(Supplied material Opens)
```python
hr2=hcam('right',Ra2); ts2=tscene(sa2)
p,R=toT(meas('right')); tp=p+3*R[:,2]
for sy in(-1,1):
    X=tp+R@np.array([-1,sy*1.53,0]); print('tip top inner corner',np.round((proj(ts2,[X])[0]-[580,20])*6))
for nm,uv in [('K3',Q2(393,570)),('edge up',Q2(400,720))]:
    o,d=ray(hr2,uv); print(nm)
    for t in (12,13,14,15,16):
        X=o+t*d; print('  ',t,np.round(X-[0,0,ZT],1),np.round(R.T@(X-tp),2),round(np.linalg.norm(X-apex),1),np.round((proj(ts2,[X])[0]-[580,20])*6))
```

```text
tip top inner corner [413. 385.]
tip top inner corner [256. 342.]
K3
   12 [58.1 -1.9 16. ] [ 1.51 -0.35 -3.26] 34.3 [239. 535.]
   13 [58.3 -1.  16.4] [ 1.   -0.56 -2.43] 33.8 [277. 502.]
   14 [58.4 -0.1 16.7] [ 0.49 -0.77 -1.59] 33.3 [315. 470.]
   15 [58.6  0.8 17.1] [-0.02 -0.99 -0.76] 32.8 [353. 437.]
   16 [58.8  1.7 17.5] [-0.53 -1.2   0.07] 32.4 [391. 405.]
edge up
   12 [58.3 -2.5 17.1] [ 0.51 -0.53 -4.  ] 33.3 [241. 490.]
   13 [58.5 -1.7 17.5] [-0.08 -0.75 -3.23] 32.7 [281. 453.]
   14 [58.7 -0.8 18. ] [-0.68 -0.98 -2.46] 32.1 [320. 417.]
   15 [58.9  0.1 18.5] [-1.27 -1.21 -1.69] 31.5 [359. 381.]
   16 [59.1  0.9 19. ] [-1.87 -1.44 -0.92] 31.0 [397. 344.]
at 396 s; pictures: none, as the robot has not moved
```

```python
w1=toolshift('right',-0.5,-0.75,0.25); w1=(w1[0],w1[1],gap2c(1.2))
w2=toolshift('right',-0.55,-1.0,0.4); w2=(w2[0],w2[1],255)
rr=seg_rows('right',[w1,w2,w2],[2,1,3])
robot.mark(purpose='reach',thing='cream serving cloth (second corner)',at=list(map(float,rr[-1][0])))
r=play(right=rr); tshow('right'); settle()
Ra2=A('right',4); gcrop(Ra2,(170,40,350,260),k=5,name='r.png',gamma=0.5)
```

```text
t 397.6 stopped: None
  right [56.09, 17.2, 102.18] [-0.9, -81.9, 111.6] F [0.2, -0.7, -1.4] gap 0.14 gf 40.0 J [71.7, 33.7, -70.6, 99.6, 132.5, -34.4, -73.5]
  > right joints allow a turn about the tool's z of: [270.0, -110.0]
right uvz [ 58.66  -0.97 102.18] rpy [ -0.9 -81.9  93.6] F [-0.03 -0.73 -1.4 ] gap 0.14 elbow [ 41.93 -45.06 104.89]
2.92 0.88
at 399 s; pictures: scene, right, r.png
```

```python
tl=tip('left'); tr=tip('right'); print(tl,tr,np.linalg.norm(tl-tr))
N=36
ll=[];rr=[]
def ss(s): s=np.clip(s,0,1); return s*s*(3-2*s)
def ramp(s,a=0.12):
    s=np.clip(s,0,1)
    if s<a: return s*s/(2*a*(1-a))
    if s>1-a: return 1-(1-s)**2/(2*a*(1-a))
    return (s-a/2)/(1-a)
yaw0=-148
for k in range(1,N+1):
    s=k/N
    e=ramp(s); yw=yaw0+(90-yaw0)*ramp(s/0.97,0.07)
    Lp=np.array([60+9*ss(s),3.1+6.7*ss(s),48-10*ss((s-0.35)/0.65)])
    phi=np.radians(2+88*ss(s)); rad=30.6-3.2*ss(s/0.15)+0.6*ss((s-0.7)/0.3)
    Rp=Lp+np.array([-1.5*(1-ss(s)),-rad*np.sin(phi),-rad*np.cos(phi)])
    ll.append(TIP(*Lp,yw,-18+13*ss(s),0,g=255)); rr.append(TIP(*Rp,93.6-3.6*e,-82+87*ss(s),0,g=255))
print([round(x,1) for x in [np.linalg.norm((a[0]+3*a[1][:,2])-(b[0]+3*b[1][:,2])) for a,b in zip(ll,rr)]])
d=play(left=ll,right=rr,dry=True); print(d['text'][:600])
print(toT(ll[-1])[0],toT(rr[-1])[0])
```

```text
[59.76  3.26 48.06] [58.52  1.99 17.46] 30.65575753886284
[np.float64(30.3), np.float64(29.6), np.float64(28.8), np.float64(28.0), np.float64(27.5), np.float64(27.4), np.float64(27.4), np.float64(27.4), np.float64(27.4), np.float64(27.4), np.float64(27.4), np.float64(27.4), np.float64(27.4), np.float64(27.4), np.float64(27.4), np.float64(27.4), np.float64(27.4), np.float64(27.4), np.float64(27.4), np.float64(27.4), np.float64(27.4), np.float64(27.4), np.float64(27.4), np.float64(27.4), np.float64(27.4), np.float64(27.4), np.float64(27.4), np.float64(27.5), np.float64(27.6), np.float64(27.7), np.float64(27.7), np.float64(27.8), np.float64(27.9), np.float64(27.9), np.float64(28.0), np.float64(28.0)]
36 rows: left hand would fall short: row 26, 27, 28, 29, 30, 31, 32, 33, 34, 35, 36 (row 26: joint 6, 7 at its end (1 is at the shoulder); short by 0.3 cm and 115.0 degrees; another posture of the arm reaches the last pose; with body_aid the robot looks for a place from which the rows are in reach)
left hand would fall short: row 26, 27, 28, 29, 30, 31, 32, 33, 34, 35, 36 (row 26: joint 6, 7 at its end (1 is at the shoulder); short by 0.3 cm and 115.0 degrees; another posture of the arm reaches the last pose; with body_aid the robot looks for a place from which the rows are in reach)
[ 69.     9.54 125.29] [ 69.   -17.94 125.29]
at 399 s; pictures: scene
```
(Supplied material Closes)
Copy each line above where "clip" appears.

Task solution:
def ss(s): s=np.clip(s,0,1); return s*s*(3-2*s)
    s=np.clip(s,0,1)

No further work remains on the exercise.